Consider This When Choosing Sperm
Good looks and good health aren’t the only considerations, of course. When choosing a donor you’ll notice that vials are available as ICI (intracervical insemination, meaning the sperm is to be inserted into the cervix) and/or IUI (intrauterine insemination, meaning the sperm will be placed in the uterus). The type of insemination you have—and the type of sperm vials you order—may depend on whether you’re using a gynecologist or a reproductive endocrinologist for the procedure. Intrauterine insemination is a slightly more difficult procedure, and requires the ejaculate to be “washed” free of its seminal fluid, so that only motile sperm suspended in sterile saline solution remains.
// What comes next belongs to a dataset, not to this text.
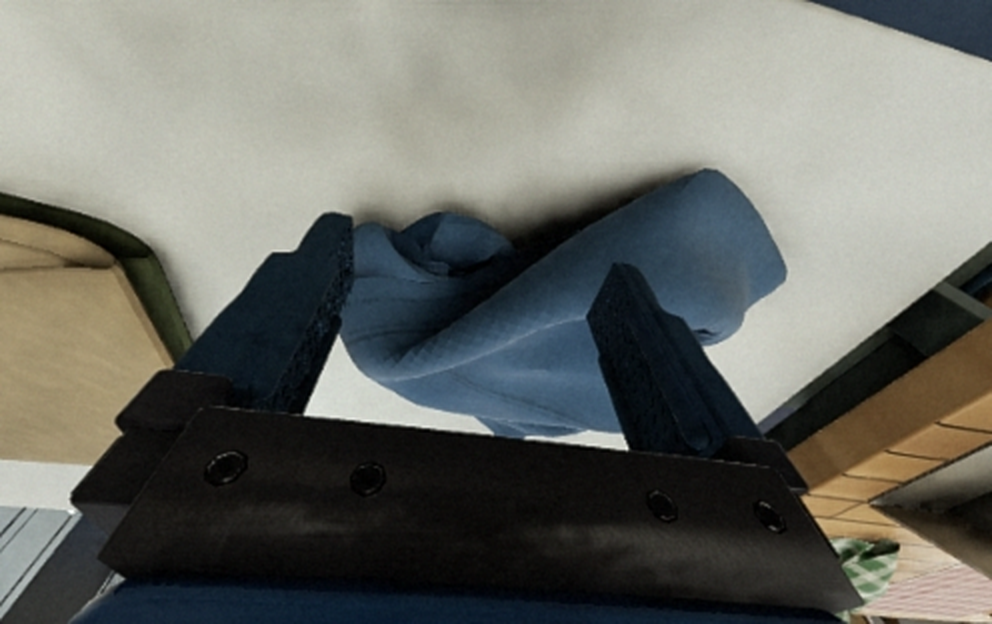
Says Robert Stillman, M.D., a reproductive endocrinologist and medical director of Shady Grove Fertility Center in Rockville, Maryland, “We use IUI because there’s some degree of benefit from doing it, and for reproductive endocrinologists it’s a simple enough procedure to do.”

Lastly, you’ll want to consider the future: Some sperm banks offer a sibling registry, which allows parents who have had a child by the same donor to contact one another once the children have turned 18. The donor is not necessarily part of the registry—though he may be if you opted for a bank that has both a sibling registry and an “open donor” program, as California Cryobank does. That program stipulates that once your child turns 18, if his or her sperm donor/biological father agreed to be an open donor, your child may contact him.